SRA: outcome agreed with firm and solicitor

An assistant solicitor and his firm have been handed hefty fines after the failure of a Chinese wall between two clients, a woman and her abusive husband, led to the man being told her new address against her specific instructions.

The Solicitors Disciplinary Tribunal approved an outcome agreed by the Solicitors Regulation Authority (SRA) with Cardiff firm Spicketts Battrick and family law solicitor Stephen Andrew Alexander, 50, that they should be fined £20,000 and £15,001 respectively – the latter being the absolute minimum fine for misconduct judged ‘very serious’ – plus £7,000 in costs.

Mr Alexander was acting for the husband, Mr VM, in child contact and divorce proceedings while the firm was also acting for the wife, Ms SH, in a conveyancing transaction.

Mr VM had been sent to prison and made the subject of a seven-year restraining order for an assault on Ms SH, who had expressly told the firm not to disclose her new address to him.

According to agreed statement of facts, when Ms SH first sought to instruct Spicketts Battrick, a conflict check threw up the fact that it was already acting for Mr VM. Ms SH still wanted to instruct the firm.

Its senior partner and COLP decided that, as the matters would be conducted by two fee-earners in different offices, the firm could accept Ms SH’s instructions as there would be a Chinese wall in place.
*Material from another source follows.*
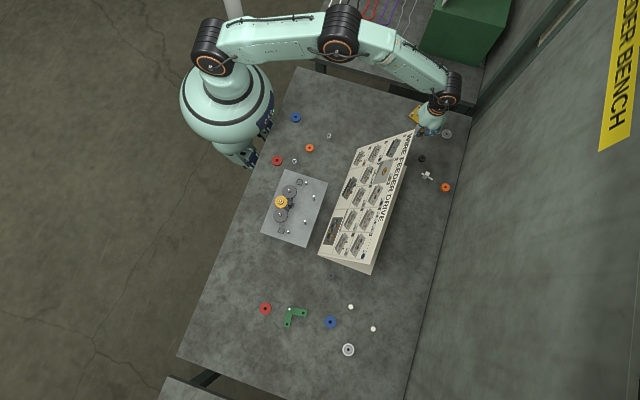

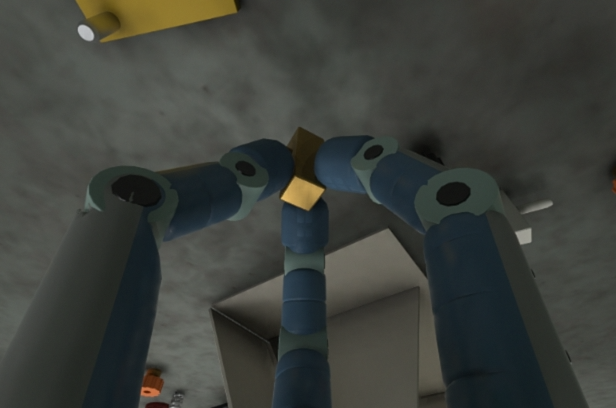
Mr VM’s solicitor, Mr Alexander, was not made aware that the firm was acting for Ms SH.

The firm admitted that, despite its assurances to Ms SH, it failed to put in place any measures, including a Chinese wall, to protect the confidential information held on behalf of her, such as limiting the recipients of emails sent out by the accounts department when monies were received from Ms SH, or ensuring there was restricting access to her files so that Mr Alexander could not access them.
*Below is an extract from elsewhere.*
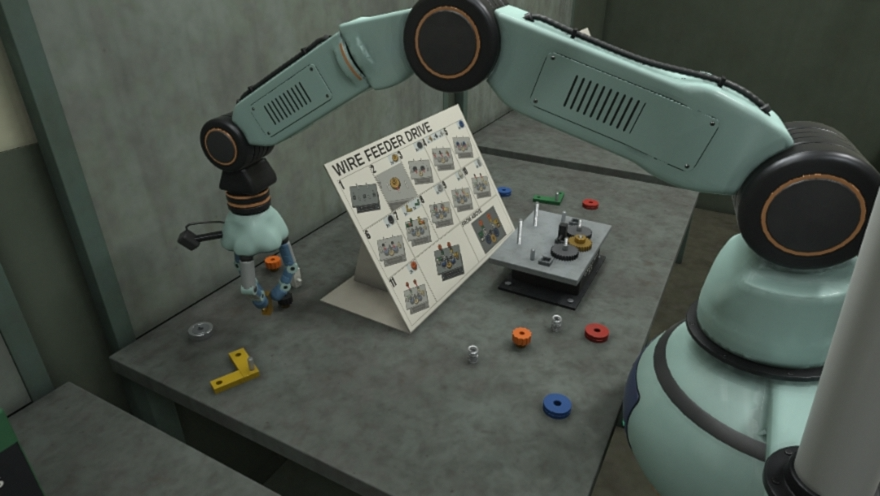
After Spicketts Battrick received funds from Ms SH, its accounts department sent an email to all fee-earners confirming that it had received money on account from a client with Mr VM’s unusual surname.

Mr Alexander, who was not expecting any money from Mr VM, then discovered that Spicketts Battrick was acting for Ms SH.

He initially told Mr VM that his former wife was purchasing a new property and later, despite being aware of the restraining order, disclosed the address.

Ms SH complained to the Legal Ombudsman, which ordered Spicketts Battrick to pay for an alarm system and its service charge for the duration of the restraining order, plus £500 for upset and distress.

The ombudsman then referred the case to the SRA.

In mitigation, Mr Alexander said he was acting in what he thought was his client’s best interests when he took the view that Ms SH’s new address would inevitably be disclosed by Ms SH during the divorce proceedings.

In what he accepted was a “gross error of judgment” that had caused him “significant distress and regret”, Mr Alexander said he thought this would not cause harm and “would satisfy what I saw as my absolute duty to my client not to withhold information from him”.

He said he had a duty of disclosure to his client and could not have advised Mr VM in negotiating a divorce settlement without giving some indication of the information he had obtained.

“He admits that he wrongly failed to give consideration of the duties that were also owed to Ms SH as a client of the firm… and he gave insufficient thought to the restraining order.”

Mr Alexander said he should have raised the problem with the partners, and for the firm, the senior partner said he would have told the solicitor that the duty of confidentiality overrode the duty of disclosure, and that Spicketts Battrick would have ceased acting on both matters.

The firm also told the SRA that “this is a matter that we are embarrassed by and ashamed of. We deeply regret the distress caused to [Ms SH]”.

The SRA accepted that fines would be sufficient sanctions “to mark the seriousness of the misconduct and to protect the public and reputation of the profession”.